Does shoulder pain always mean surgery?

Thankfully, no.

In fact, most tennis-related shoulder conditions improve without an operation.

A careful diagnosis is essential because not all shoulder pain is the same.

Some people have inflammation of the rotator cuff tendons.

Others develop instability.

Some have irritation of the labrum.

Occasionally, arthritis or larger tendon tears are responsible.

Each requires a slightly different approach.

That’s why imaging is only one piece of the puzzle.

An MRI can reveal age-related changes that may have little or nothing to do with your symptoms.

The scan needs to be interpreted alongside your history, examination and goals.

For many patients, a combination of physiotherapy, activity modification, strength work and occasionally image-guided injections provides excellent results.

Surgery is reserved for situations where conservative treatment hasn’t achieved the desired outcome or where there is a significant structural injury that is unlikely to recover without repair.

A team sport off the court

One aspect of shoulder care that has changed enormously over recent years is how collaborative it has become.

The best outcomes rarely come from one clinician working in isolation.

Sports physicians, physiotherapists, strength and conditioning coaches, radiologists and surgeons all bring different expertise.

As shoulder specialists, our role isn’t simply deciding whether someone needs an operation.

It’s helping each individual find the right pathway to get back to doing what they love—whether that’s competing at Wimbledon, playing in the local club doubles league or simply enjoying a weekly hit with friends.

Sometimes that involves surgery.

Often it doesn’t.

Looking after your most valuable tennis partner

Most players spend hours choosing the perfect racket, restringing their equipment or refining their serve.

Far fewer spend the same amount of time looking after the one piece of equipment they can never replace – their shoulder.

The good news is that the shoulder is remarkably adaptable.

With the right diagnosis, progressive strengthening, sensible workload management and good movement patterns, it can often recover extremely well.
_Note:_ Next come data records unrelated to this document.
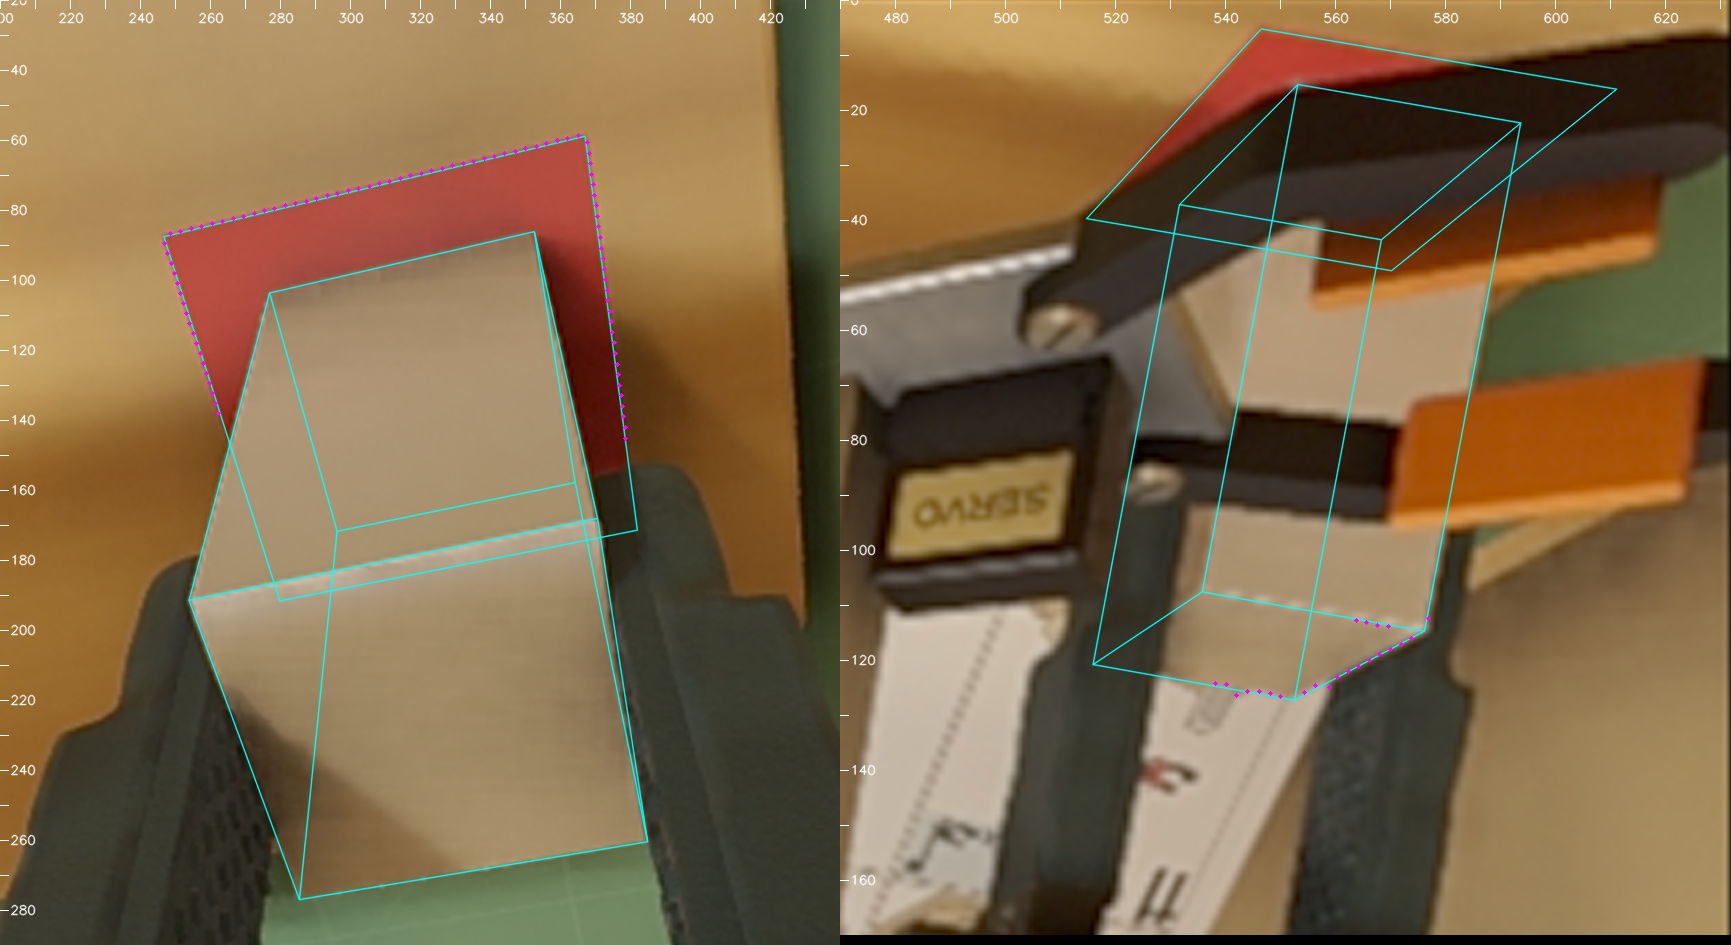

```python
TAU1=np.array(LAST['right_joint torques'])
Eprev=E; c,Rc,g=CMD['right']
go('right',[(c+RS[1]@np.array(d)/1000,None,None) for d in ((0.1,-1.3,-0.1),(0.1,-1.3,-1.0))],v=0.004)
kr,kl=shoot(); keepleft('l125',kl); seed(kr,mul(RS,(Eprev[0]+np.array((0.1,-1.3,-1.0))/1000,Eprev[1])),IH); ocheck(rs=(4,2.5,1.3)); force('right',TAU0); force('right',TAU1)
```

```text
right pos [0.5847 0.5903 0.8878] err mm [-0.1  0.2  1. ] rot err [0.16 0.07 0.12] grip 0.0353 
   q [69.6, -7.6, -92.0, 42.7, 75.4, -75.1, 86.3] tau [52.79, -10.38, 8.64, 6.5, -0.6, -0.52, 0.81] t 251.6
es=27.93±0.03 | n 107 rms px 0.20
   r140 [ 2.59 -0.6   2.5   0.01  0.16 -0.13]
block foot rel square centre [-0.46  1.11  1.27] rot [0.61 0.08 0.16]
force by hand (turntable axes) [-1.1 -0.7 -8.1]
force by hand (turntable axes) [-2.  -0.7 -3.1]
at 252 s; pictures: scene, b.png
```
So, the next time you step onto court and fire down an ace, spare a thought for the extraordinary joint that made it possible.

It may not get the applause.

But it certainly deserves it.

References

Ellenbecker TS & Cools A (2010) Rehabilitation of shoulder impingement syndrome and rotator cuff injuries: an evidence-based review. British Journal of Sports Medicine, 44(5), 319–327.

Cools AM, Johansson FR, Cambier D et al. (2010) Descriptive profile of scapulothoracic position, strength and flexibility variables in adolescent elite tennis players. British Journal of Sports Medicine, 49(7), 478–483.

Kibler WB, Sciascia A & Wilkes T (2012) Scapular dyskinesis and its relation to shoulder injury. Journal of the American Academy of Orthopaedic Surgeons, 20(6), 364–372.

Kibler WB & Sciascia A (2016) The role of the scapula in preventing and treating shoulder instability. Knee Surgery, Sports Traumatology, Arthroscopy, 24(2), 390–397.

Reinold MM & Gill TJ (2010) Current concepts in the evaluation and treatment of the shoulder in overhead throwing athletes. Sports Health, 2(1), 39–50.